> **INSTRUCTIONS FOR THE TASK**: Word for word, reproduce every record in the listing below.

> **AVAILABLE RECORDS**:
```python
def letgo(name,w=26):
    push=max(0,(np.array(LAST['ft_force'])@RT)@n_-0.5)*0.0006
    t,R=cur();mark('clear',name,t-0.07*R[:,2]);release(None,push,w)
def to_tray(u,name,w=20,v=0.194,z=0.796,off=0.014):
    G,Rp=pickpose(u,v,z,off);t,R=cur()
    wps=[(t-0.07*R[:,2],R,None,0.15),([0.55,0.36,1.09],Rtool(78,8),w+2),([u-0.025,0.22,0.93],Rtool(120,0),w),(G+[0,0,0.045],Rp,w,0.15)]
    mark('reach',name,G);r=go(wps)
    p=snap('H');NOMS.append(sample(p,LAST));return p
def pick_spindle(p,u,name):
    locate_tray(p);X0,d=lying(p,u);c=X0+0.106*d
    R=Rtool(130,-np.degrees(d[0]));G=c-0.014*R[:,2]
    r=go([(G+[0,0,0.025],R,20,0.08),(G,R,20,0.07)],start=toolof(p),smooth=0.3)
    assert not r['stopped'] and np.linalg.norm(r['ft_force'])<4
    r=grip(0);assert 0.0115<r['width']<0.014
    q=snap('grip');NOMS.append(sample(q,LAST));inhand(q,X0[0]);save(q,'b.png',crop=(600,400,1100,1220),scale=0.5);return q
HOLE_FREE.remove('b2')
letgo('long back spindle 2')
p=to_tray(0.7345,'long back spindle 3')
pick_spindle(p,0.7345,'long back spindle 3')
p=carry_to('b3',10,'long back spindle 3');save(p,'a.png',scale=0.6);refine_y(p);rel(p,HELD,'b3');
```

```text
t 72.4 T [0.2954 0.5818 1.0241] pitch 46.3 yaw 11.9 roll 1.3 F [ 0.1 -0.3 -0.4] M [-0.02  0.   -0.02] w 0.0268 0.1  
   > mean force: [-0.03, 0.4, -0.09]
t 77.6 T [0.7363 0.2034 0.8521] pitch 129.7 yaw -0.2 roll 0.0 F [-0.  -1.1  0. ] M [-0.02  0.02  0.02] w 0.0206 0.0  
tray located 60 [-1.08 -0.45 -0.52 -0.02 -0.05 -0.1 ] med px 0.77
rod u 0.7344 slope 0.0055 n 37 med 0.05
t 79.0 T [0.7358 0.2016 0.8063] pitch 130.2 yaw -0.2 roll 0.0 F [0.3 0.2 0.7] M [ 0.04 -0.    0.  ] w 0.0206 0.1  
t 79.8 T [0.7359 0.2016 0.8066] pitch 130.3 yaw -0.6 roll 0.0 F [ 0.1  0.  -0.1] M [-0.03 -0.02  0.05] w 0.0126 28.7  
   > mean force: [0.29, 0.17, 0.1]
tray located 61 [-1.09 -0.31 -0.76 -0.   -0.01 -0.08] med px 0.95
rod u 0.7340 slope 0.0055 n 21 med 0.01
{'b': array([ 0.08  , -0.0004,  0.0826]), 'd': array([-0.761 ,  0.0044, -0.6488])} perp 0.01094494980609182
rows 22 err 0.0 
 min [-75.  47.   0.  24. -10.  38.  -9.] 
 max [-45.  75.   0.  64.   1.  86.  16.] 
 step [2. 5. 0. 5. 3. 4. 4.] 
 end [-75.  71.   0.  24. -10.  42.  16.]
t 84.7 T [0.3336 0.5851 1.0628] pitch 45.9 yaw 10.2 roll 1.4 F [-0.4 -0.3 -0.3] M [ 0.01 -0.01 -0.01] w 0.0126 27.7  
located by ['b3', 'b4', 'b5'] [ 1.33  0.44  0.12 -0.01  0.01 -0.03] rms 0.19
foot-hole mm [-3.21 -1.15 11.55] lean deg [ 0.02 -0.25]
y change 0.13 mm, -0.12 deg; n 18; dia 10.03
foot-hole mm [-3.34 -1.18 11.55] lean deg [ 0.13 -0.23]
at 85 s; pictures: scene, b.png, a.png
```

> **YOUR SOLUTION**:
```python
def letgo(name,w=26):
    push=max(0,(np.array(LAST['ft_force'])@RT)@n_-0.5)*0.0006
    t,R=cur();mark('clear',name,t-0.07*R[:,2]);release(None,push,w)
def to_tray(u,name,w=20,v=0.194,z=0.796,off=0.014):
    G,Rp=pickpose(u,v,z,off);t,R=cur()
    wps=[(t-0.07*R[:,2],R,None,0.15),([0.55,0.36,1.09],Rtool(78,8),w+2),([u-0.025,0.22,0.93],Rtool(120,0),w),(G+[0,0,0.045],Rp,w,0.15)]
    mark('reach',name,G);r=go(wps)
    p=snap('H');NOMS.append(sample(p,LAST));return p
def pick_spindle(p,u,name):
    locate_tray(p);X0,d=lying(p,u);c=X0+0.106*d
    R=Rtool(130,-np.degrees(d[0]));G=c-0.014*R[:,2]
    r=go([(G+[0,0,0.025],R,20,0.08),(G,R,20,0.07)],start=toolof(p),smooth=0.3)
    assert not r['stopped'] and np.linalg.norm(r['ft_force'])<4
    r=grip(0);assert 0.0115<r['width']<0.014
    q=snap('grip');NOMS.append(sample(q,LAST));inhand(q,X0[0]);save(q,'b.png',crop=(600,400,1100,1220),scale=0.5);return q
HOLE_FREE.remove('b2')
letgo('long back spindle 2')
p=to_tray(0.7345,'long back spindle 3')
pick_spindle(p,0.7345,'long back spindle 3')
p=carry_to('b3',10,'long back spindle 3');save(p,'a.png',scale=0.6);refine_y(p);rel(p,HELD,'b3');
```

```text
t 72.4 T [0.2954 0.5818 1.0241] pitch 46.3 yaw 11.9 roll 1.3 F [ 0.1 -0.3 -0.4] M [-0.02  0.   -0.02] w 0.0268 0.1  
   > mean force: [-0.03, 0.4, -0.09]
t 77.6 T [0.7363 0.2034 0.8521] pitch 129.7 yaw -0.2 roll 0.0 F [-0.  -1.1  0. ] M [-0.02  0.02  0.02] w 0.0206 0.0  
tray located 60 [-1.08 -0.45 -0.52 -0.02 -0.05 -0.1 ] med px 0.77
rod u 0.7344 slope 0.0055 n 37 med 0.05
t 79.0 T [0.7358 0.2016 0.8063] pitch 130.2 yaw -0.2 roll 0.0 F [0.3 0.2 0.7] M [ 0.04 -0.    0.  ] w 0.0206 0.1  
t 79.8 T [0.7359 0.2016 0.8066] pitch 130.3 yaw -0.6 roll 0.0 F [ 0.1  0.  -0.1] M [-0.03 -0.02  0.05] w 0.0126 28.7  
   > mean force: [0.29, 0.17, 0.1]
tray located 61 [-1.09 -0.31 -0.76 -0.   -0.01 -0.08] med px 0.95
rod u 0.7340 slope 0.0055 n 21 med 0.01
{'b': array([ 0.08  , -0.0004,  0.0826]), 'd': array([-0.761 ,  0.0044, -0.6488])} perp 0.01094494980609182
rows 22 err 0.0 
 min [-75.  47.   0.  24. -10.  38.  -9.] 
 max [-45.  75.   0.  64.   1.  86.  16.] 
 step [2. 5. 0. 5. 3. 4. 4.] 
 end [-75.  71.   0.  24. -10.  42.  16.]
t 84.7 T [0.3336 0.5851 1.0628] pitch 45.9 yaw 10.2 roll 1.4 F [-0.4 -0.3 -0.3] M [ 0.01 -0.01 -0.01] w 0.0126 27.7  
located by ['b3', 'b4', 'b5'] [ 1.33  0.44  0.12 -0.01  0.01 -0.03] rms 0.19
foot-hole mm [-3.21 -1.15 11.55] lean deg [ 0.02 -0.25]
y change 0.13 mm, -0.12 deg; n 18; dia 10.03
foot-hole mm [-3.34 -1.18 11.55] lean deg [ 0.13 -0.23]
at 85 s; pictures: scene, b.png, a.png
```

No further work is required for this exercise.